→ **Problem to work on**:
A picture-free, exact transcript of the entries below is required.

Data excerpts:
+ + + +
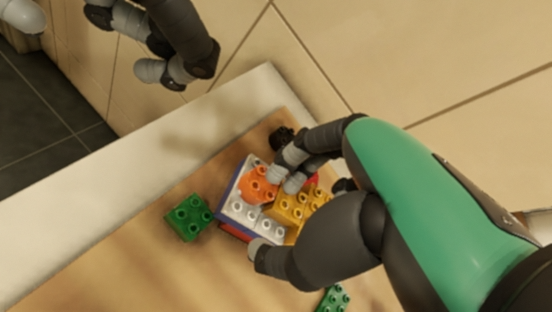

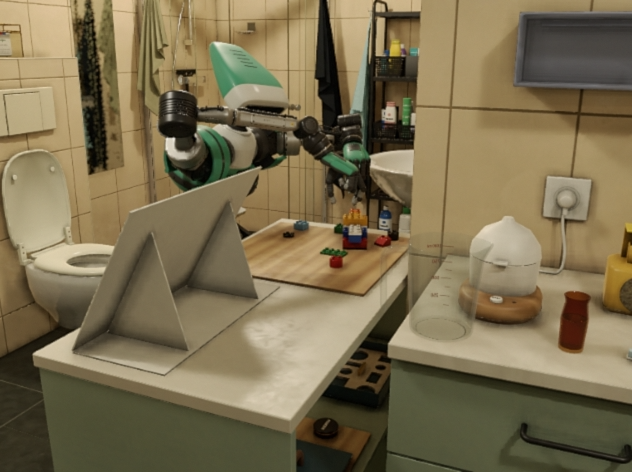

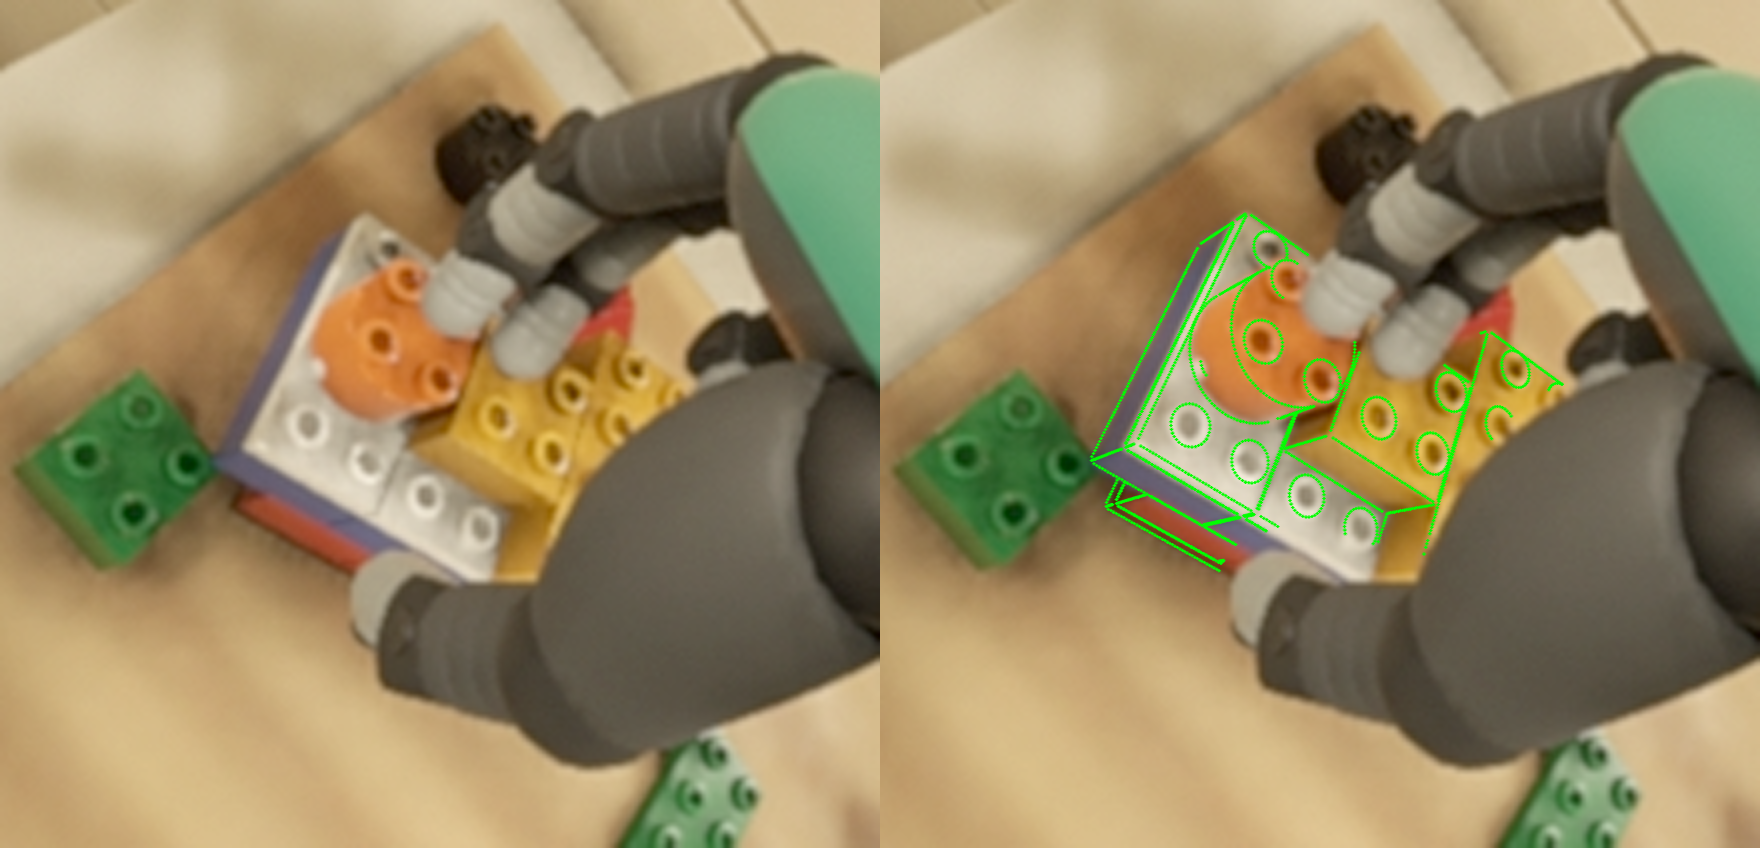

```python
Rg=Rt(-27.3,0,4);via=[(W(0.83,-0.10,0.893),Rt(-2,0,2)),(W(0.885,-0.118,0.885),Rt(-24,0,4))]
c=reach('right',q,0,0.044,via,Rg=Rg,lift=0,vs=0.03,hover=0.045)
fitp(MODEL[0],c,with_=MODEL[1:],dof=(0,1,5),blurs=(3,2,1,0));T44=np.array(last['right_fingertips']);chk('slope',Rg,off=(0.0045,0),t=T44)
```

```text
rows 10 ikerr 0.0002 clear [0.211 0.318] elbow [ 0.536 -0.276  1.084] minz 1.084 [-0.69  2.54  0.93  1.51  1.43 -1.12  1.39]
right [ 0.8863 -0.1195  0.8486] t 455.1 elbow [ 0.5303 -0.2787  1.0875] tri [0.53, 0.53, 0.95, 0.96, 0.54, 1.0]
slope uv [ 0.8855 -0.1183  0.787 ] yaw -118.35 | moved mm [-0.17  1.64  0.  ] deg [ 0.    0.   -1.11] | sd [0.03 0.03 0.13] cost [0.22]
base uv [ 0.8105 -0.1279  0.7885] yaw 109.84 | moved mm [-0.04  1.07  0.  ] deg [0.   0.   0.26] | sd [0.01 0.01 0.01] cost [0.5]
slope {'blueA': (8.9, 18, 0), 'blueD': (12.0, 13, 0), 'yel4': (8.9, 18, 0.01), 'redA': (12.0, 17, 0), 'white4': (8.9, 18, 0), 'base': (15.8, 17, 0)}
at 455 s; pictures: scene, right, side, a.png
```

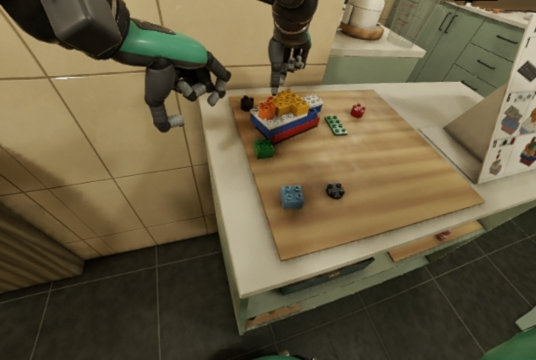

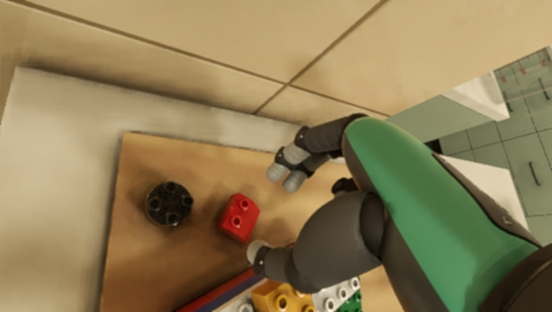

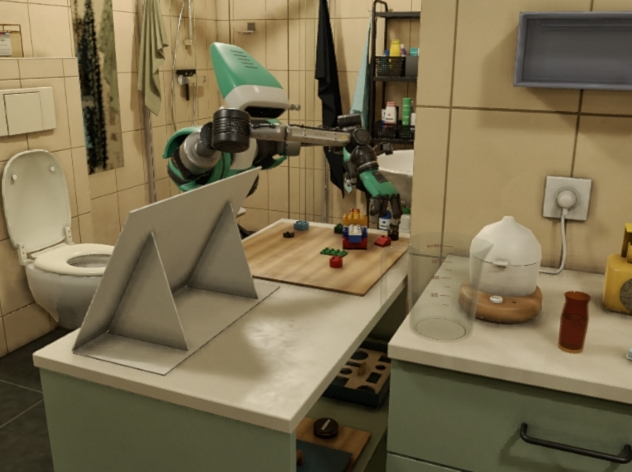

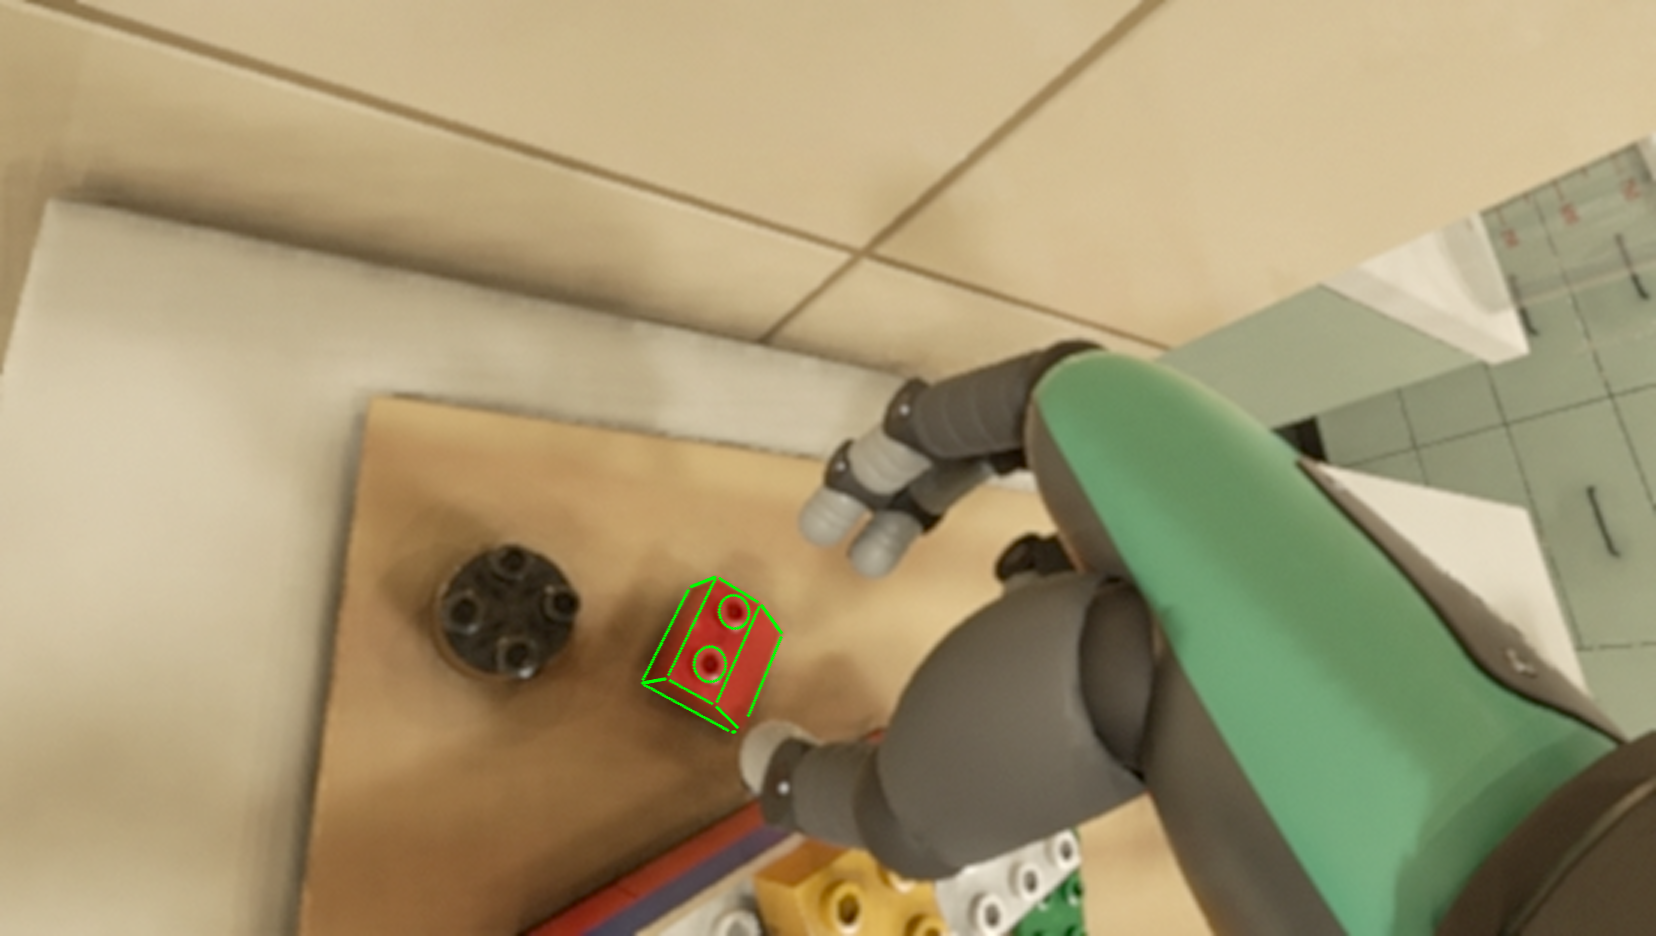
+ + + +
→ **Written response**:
```python
Rg=Rt(-27.3,0,4);via=[(W(0.83,-0.10,0.893),Rt(-2,0,2)),(W(0.885,-0.118,0.885),Rt(-24,0,4))]
c=reach('right',q,0,0.044,via,Rg=Rg,lift=0,vs=0.03,hover=0.045)
fitp(MODEL[0],c,with_=MODEL[1:],dof=(0,1,5),blurs=(3,2,1,0));T44=np.array(last['right_fingertips']);chk('slope',Rg,off=(0.0045,0),t=T44)
```

```text
rows 10 ikerr 0.0002 clear [0.211 0.318] elbow [ 0.536 -0.276  1.084] minz 1.084 [-0.69  2.54  0.93  1.51  1.43 -1.12  1.39]
right [ 0.8863 -0.1195  0.8486] t 455.1 elbow [ 0.5303 -0.2787  1.0875] tri [0.53, 0.53, 0.95, 0.96, 0.54, 1.0]
slope uv [ 0.8855 -0.1183  0.787 ] yaw -118.35 | moved mm [-0.17  1.64  0.  ] deg [ 0.    0.   -1.11] | sd [0.03 0.03 0.13] cost [0.22]
base uv [ 0.8105 -0.1279  0.7885] yaw 109.84 | moved mm [-0.04  1.07  0.  ] deg [0.   0.   0.26] | sd [0.01 0.01 0.01] cost [0.5]
slope {'blueA': (8.9, 18, 0), 'blueD': (12.0, 13, 0), 'yel4': (8.9, 18, 0.01), 'redA': (12.0, 17, 0), 'white4': (8.9, 18, 0), 'base': (15.8, 17, 0)}
at 455 s; pictures: scene, right, side, a.png
```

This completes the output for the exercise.